Meta’s Revenue is Slowing
The company’s revenue in Q3 fell by 4% YoY to $27.71 billion and was up 2% on a constant currency basis. The company managed to beat the consensus estimates by 1.2%. This is the company's second consecutive quarter of declining revenue.
CEO Mark Zuckerberg attempted to address concerns in his opening remarks yet the market was not buying it, “We now reach more than 3.7 billion people monthly across our Family of Apps. And while we continue to navigate some challenging dynamics of volatile macro economy, increasing competition, ad signal loss and growing costs from our long-term investments, I have to say that our product trends look better from what I see than some of the commentary I have seen suggests.”
While the company does not fully acknowledge the change in business model that we discuss in our analysis “Facebook Stock: A Permanent Change To The Business Model” results show that the company is struggling with growth. The management expects growth to return next year as Mark Zuckerberg said, “We are still behind where I think we should be, but we believe that we will return to healthier revenue growth trends next year. That said it’s not clear that the economy has stabilized yet.”
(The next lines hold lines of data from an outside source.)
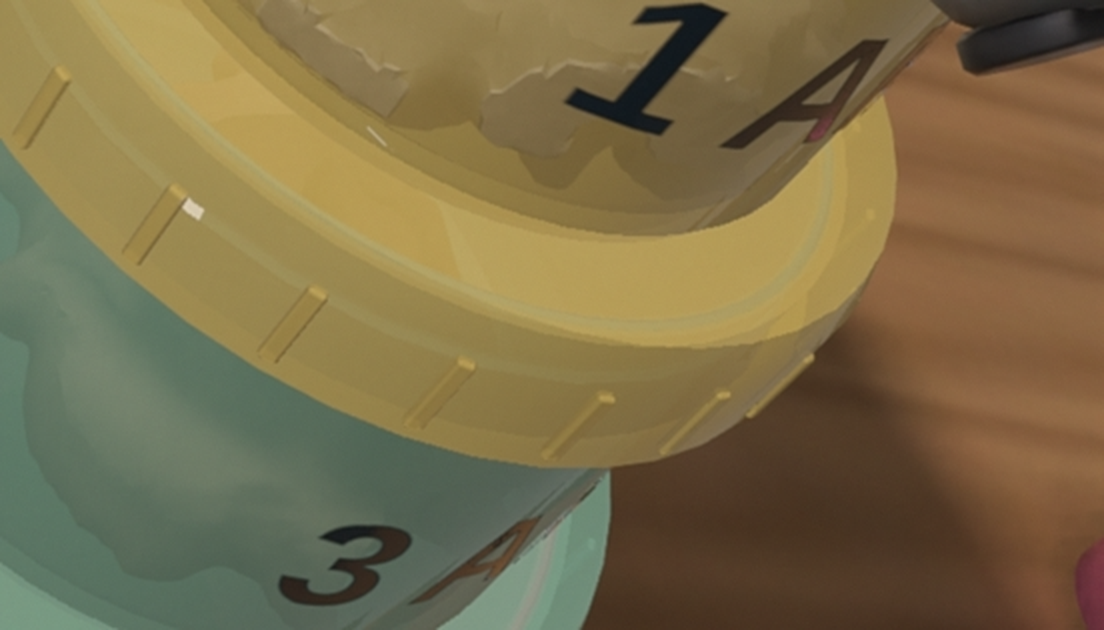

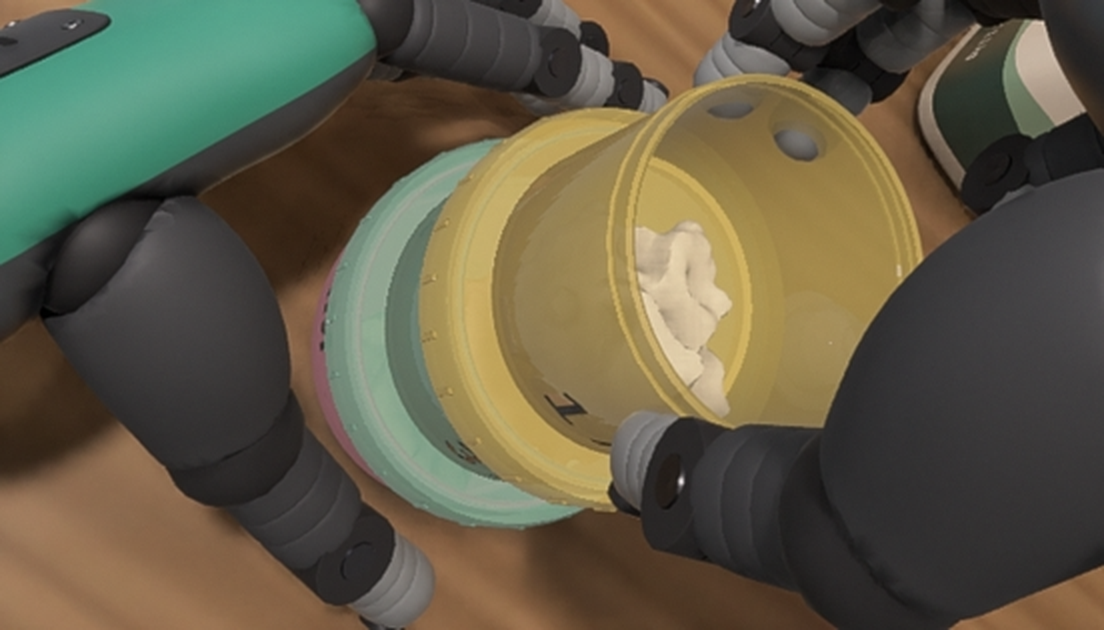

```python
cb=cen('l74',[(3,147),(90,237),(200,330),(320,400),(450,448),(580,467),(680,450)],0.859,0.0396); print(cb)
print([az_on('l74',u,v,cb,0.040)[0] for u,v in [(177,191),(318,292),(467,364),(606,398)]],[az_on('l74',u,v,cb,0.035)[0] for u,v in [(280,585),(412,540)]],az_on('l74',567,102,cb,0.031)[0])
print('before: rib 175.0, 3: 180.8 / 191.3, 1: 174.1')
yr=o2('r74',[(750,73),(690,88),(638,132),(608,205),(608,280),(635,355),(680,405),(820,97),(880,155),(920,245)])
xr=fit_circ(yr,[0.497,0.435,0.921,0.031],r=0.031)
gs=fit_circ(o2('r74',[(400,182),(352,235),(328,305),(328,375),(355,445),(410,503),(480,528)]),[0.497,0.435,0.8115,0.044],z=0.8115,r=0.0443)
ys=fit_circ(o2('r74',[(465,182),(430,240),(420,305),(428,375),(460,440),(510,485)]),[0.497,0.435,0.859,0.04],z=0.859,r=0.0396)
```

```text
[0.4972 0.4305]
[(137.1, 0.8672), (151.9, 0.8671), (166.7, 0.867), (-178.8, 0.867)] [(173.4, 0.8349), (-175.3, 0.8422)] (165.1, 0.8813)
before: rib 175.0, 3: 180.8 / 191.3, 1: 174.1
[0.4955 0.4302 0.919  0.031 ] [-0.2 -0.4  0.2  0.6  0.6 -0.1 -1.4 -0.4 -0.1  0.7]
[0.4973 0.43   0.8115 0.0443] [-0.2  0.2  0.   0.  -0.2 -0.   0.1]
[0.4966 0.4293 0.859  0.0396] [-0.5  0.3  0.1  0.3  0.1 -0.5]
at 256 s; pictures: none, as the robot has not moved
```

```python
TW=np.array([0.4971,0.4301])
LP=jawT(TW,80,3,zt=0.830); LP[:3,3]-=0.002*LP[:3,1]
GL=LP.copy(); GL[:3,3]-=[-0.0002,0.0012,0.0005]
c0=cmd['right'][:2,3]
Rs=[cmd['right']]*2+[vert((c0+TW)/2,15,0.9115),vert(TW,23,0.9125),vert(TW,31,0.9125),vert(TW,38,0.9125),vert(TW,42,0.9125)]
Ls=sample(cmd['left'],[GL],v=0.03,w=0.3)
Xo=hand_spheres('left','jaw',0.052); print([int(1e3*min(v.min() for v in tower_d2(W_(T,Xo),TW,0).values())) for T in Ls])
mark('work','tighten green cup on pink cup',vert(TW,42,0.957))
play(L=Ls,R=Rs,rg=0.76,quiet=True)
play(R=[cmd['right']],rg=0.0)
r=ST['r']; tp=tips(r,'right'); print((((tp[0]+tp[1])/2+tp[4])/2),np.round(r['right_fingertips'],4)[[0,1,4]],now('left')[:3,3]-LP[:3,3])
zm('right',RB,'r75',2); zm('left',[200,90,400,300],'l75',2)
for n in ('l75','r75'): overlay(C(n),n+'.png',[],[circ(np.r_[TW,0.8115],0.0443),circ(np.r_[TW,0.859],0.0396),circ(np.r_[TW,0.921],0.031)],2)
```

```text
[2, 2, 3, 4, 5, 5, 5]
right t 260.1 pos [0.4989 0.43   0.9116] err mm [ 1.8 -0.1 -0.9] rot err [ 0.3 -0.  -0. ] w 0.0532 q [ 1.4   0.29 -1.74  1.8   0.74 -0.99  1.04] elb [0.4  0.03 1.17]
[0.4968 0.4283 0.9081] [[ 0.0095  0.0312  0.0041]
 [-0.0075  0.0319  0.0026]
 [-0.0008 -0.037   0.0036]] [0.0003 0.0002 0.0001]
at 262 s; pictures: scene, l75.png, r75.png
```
Management’s guide for next quarter is $31.25 billion at the mid-point of the guidance, representing a YoY decline of 7.2% and the guide includes 7% foreign exchange headwinds. Analysts expect revenue to decline by 6.1% in Q4 and 1.6% in Q1 2023. The consensus estimates suggest that revenue growth is expected to return in Q2 2023.
Softer Operating Margins
In addition to revenue declining, the sell-off was also fuelled by a declining operating margin. Operating income fell 46% YoY to $5.66 billion. The Family of Apps segment operating income was $9.3 billion and Reality Labs operating loss was $3.7 billion. Total costs and expenses rose 19% YoY to $22.1 billion.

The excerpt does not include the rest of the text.